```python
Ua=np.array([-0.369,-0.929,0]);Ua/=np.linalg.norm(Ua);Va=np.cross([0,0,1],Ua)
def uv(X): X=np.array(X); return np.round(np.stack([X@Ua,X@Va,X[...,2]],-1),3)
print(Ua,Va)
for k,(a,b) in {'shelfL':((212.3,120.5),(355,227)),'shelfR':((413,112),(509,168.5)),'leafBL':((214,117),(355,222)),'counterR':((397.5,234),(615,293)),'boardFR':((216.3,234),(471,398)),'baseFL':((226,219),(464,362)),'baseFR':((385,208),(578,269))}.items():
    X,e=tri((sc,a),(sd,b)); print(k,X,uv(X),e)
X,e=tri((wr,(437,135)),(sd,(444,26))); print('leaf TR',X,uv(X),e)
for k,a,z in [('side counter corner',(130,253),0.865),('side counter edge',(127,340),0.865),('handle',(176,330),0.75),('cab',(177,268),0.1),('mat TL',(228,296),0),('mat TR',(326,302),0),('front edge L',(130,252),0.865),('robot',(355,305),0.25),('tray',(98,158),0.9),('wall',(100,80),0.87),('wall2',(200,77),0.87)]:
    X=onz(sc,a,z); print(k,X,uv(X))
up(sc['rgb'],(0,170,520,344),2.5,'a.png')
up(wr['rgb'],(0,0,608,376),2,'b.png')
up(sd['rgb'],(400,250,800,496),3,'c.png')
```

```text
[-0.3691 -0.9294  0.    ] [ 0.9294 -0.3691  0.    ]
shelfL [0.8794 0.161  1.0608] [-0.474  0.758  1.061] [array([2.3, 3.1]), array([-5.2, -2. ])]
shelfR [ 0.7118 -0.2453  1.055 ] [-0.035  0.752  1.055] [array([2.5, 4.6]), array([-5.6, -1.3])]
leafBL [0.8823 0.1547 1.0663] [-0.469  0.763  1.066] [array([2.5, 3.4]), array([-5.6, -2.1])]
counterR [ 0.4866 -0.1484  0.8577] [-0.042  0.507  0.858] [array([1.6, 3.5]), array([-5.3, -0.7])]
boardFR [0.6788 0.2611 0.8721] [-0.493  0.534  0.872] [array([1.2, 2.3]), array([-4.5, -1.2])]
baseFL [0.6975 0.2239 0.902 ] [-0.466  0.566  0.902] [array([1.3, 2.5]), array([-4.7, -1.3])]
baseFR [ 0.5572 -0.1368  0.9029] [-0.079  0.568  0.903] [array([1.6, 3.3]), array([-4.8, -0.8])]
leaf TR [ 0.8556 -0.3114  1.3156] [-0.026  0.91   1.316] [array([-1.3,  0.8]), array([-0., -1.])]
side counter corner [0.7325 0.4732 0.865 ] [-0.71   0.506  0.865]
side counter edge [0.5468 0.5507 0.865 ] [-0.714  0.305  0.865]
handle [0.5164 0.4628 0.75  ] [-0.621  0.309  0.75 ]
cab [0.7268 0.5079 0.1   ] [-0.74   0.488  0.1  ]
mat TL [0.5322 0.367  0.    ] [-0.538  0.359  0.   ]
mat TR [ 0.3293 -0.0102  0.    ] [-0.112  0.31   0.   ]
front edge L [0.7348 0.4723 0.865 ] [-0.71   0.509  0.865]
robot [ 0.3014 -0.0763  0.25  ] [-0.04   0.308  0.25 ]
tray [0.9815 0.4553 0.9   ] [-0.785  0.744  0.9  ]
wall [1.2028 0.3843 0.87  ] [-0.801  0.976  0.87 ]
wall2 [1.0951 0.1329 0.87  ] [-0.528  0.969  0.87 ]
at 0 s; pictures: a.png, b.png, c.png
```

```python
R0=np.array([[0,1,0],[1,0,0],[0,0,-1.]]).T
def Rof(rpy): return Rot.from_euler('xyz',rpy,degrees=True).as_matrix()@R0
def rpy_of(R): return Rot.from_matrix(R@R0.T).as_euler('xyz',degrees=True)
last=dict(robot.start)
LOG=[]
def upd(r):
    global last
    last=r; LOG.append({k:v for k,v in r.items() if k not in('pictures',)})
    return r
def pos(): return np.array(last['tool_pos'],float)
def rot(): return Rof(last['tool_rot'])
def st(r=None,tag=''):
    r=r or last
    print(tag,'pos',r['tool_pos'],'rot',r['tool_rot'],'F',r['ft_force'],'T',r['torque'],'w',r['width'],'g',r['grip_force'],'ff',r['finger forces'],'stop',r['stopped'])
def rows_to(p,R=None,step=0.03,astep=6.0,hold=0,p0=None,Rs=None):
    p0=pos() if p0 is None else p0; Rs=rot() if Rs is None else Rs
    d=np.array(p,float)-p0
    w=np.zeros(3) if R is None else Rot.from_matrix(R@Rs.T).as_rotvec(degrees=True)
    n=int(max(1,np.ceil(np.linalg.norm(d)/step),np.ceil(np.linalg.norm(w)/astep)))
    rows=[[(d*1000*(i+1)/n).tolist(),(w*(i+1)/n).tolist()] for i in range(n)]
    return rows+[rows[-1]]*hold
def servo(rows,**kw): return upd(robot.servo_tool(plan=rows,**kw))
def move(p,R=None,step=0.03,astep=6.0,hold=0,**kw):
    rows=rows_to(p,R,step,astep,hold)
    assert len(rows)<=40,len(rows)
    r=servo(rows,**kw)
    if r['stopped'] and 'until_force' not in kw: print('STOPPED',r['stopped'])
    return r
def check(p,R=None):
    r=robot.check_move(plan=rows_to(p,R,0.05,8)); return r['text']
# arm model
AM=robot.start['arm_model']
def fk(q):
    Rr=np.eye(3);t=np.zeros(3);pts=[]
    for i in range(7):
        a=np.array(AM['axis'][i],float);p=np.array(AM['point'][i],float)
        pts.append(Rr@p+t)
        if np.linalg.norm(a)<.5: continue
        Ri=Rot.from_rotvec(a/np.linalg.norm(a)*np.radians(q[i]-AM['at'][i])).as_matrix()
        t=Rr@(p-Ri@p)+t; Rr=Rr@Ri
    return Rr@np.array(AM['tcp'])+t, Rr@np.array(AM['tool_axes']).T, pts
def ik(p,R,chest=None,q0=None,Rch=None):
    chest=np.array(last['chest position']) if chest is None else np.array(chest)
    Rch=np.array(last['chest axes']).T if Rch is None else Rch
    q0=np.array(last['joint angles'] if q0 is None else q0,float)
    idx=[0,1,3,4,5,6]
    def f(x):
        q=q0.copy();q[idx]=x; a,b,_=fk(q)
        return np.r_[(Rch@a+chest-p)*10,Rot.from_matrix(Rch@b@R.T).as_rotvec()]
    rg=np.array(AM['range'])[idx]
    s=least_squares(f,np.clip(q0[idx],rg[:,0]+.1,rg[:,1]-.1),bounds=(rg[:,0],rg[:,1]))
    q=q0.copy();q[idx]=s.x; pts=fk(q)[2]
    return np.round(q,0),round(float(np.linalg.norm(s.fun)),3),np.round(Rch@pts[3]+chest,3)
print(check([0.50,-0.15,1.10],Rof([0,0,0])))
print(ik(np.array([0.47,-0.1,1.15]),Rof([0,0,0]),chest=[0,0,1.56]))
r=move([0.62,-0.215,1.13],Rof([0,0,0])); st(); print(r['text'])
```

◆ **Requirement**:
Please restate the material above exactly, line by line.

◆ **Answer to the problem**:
```python
Ua=np.array([-0.369,-0.929,0]);Ua/=np.linalg.norm(Ua);Va=np.cross([0,0,1],Ua)
def uv(X): X=np.array(X); return np.round(np.stack([X@Ua,X@Va,X[...,2]],-1),3)
print(Ua,Va)
for k,(a,b) in {'shelfL':((212.3,120.5),(355,227)),'shelfR':((413,112),(509,168.5)),'leafBL':((214,117),(355,222)),'counterR':((397.5,234),(615,293)),'boardFR':((216.3,234),(471,398)),'baseFL':((226,219),(464,362)),'baseFR':((385,208),(578,269))}.items():
    X,e=tri((sc,a),(sd,b)); print(k,X,uv(X),e)
X,e=tri((wr,(437,135)),(sd,(444,26))); print('leaf TR',X,uv(X),e)
for k,a,z in [('side counter corner',(130,253),0.865),('side counter edge',(127,340),0.865),('handle',(176,330),0.75),('cab',(177,268),0.1),('mat TL',(228,296),0),('mat TR',(326,302),0),('front edge L',(130,252),0.865),('robot',(355,305),0.25),('tray',(98,158),0.9),('wall',(100,80),0.87),('wall2',(200,77),0.87)]:
    X=onz(sc,a,z); print(k,X,uv(X))
up(sc['rgb'],(0,170,520,344),2.5,'a.png')
up(wr['rgb'],(0,0,608,376),2,'b.png')
up(sd['rgb'],(400,250,800,496),3,'c.png')
```

```text
[-0.3691 -0.9294  0.    ] [ 0.9294 -0.3691  0.    ]
shelfL [0.8794 0.161  1.0608] [-0.474  0.758  1.061] [array([2.3, 3.1]), array([-5.2, -2. ])]
shelfR [ 0.7118 -0.2453  1.055 ] [-0.035  0.752  1.055] [array([2.5, 4.6]), array([-5.6, -1.3])]
leafBL [0.8823 0.1547 1.0663] [-0.469  0.763  1.066] [array([2.5, 3.4]), array([-5.6, -2.1])]
counterR [ 0.4866 -0.1484  0.8577] [-0.042  0.507  0.858] [array([1.6, 3.5]), array([-5.3, -0.7])]
boardFR [0.6788 0.2611 0.8721] [-0.493  0.534  0.872] [array([1.2, 2.3]), array([-4.5, -1.2])]
baseFL [0.6975 0.2239 0.902 ] [-0.466  0.566  0.902] [array([1.3, 2.5]), array([-4.7, -1.3])]
baseFR [ 0.5572 -0.1368  0.9029] [-0.079  0.568  0.903] [array([1.6, 3.3]), array([-4.8, -0.8])]
leaf TR [ 0.8556 -0.3114  1.3156] [-0.026  0.91   1.316] [array([-1.3,  0.8]), array([-0., -1.])]
side counter corner [0.7325 0.4732 0.865 ] [-0.71   0.506  0.865]
side counter edge [0.5468 0.5507 0.865 ] [-0.714  0.305  0.865]
handle [0.5164 0.4628 0.75  ] [-0.621  0.309  0.75 ]
cab [0.7268 0.5079 0.1   ] [-0.74   0.488  0.1  ]
mat TL [0.5322 0.367  0.    ] [-0.538  0.359  0.   ]
mat TR [ 0.3293 -0.0102  0.    ] [-0.112  0.31   0.   ]
front edge L [0.7348 0.4723 0.865 ] [-0.71   0.509  0.865]
robot [ 0.3014 -0.0763  0.25  ] [-0.04   0.308  0.25 ]
tray [0.9815 0.4553 0.9   ] [-0.785  0.744  0.9  ]
wall [1.2028 0.3843 0.87  ] [-0.801  0.976  0.87 ]
wall2 [1.0951 0.1329 0.87  ] [-0.528  0.969  0.87 ]
at 0 s; pictures: a.png, b.png, c.png
```

```python
R0=np.array([[0,1,0],[1,0,0],[0,0,-1.]]).T
def Rof(rpy): return Rot.from_euler('xyz',rpy,degrees=True).as_matrix()@R0
def rpy_of(R): return Rot.from_matrix(R@R0.T).as_euler('xyz',degrees=True)
last=dict(robot.start)
LOG=[]
def upd(r):
    global last
    last=r; LOG.append({k:v for k,v in r.items() if k not in('pictures',)})
    return r
def pos(): return np.array(last['tool_pos'],float)
def rot(): return Rof(last['tool_rot'])
def st(r=None,tag=''):
    r=r or last
    print(tag,'pos',r['tool_pos'],'rot',r['tool_rot'],'F',r['ft_force'],'T',r['torque'],'w',r['width'],'g',r['grip_force'],'ff',r['finger forces'],'stop',r['stopped'])
def rows_to(p,R=None,step=0.03,astep=6.0,hold=0,p0=None,Rs=None):
    p0=pos() if p0 is None else p0; Rs=rot() if Rs is None else Rs
    d=np.array(p,float)-p0
    w=np.zeros(3) if R is None else Rot.from_matrix(R@Rs.T).as_rotvec(degrees=True)
    n=int(max(1,np.ceil(np.linalg.norm(d)/step),np.ceil(np.linalg.norm(w)/astep)))
    rows=[[(d*1000*(i+1)/n).tolist(),(w*(i+1)/n).tolist()] for i in range(n)]
    return rows+[rows[-1]]*hold
def servo(rows,**kw): return upd(robot.servo_tool(plan=rows,**kw))
def move(p,R=None,step=0.03,astep=6.0,hold=0,**kw):
    rows=rows_to(p,R,step,astep,hold)
    assert len(rows)<=40,len(rows)
    r=servo(rows,**kw)
    if r['stopped'] and 'until_force' not in kw: print('STOPPED',r['stopped'])
    return r
def check(p,R=None):
    r=robot.check_move(plan=rows_to(p,R,0.05,8)); return r['text']
# arm model
AM=robot.start['arm_model']
def fk(q):
    Rr=np.eye(3);t=np.zeros(3);pts=[]
    for i in range(7):
        a=np.array(AM['axis'][i],float);p=np.array(AM['point'][i],float)
        pts.append(Rr@p+t)
        if np.linalg.norm(a)<.5: continue
        Ri=Rot.from_rotvec(a/np.linalg.norm(a)*np.radians(q[i]-AM['at'][i])).as_matrix()
        t=Rr@(p-Ri@p)+t; Rr=Rr@Ri
    return Rr@np.array(AM['tcp'])+t, Rr@np.array(AM['tool_axes']).T, pts
def ik(p,R,chest=None,q0=None,Rch=None):
    chest=np.array(last['chest position']) if chest is None else np.array(chest)
    Rch=np.array(last['chest axes']).T if Rch is None else Rch
    q0=np.array(last['joint angles'] if q0 is None else q0,float)
    idx=[0,1,3,4,5,6]
    def f(x):
        q=q0.copy();q[idx]=x; a,b,_=fk(q)
        return np.r_[(Rch@a+chest-p)*10,Rot.from_matrix(Rch@b@R.T).as_rotvec()]
    rg=np.array(AM['range'])[idx]
    s=least_squares(f,np.clip(q0[idx],rg[:,0]+.1,rg[:,1]-.1),bounds=(rg[:,0],rg[:,1]))
    q=q0.copy();q[idx]=s.x; pts=fk(q)[2]
    return np.round(q,0),round(float(np.linalg.norm(s.fun)),3),np.round(Rch@pts[3]+chest,3)
print(check([0.50,-0.15,1.10],Rof([0,0,0])))
print(ik(np.array([0.47,-0.1,1.15]),Rof([0,0,0]),chest=[0,0,1.56]))
r=move([0.62,-0.215,1.13],Rof([0,0,0])); st(); print(r['text'])
```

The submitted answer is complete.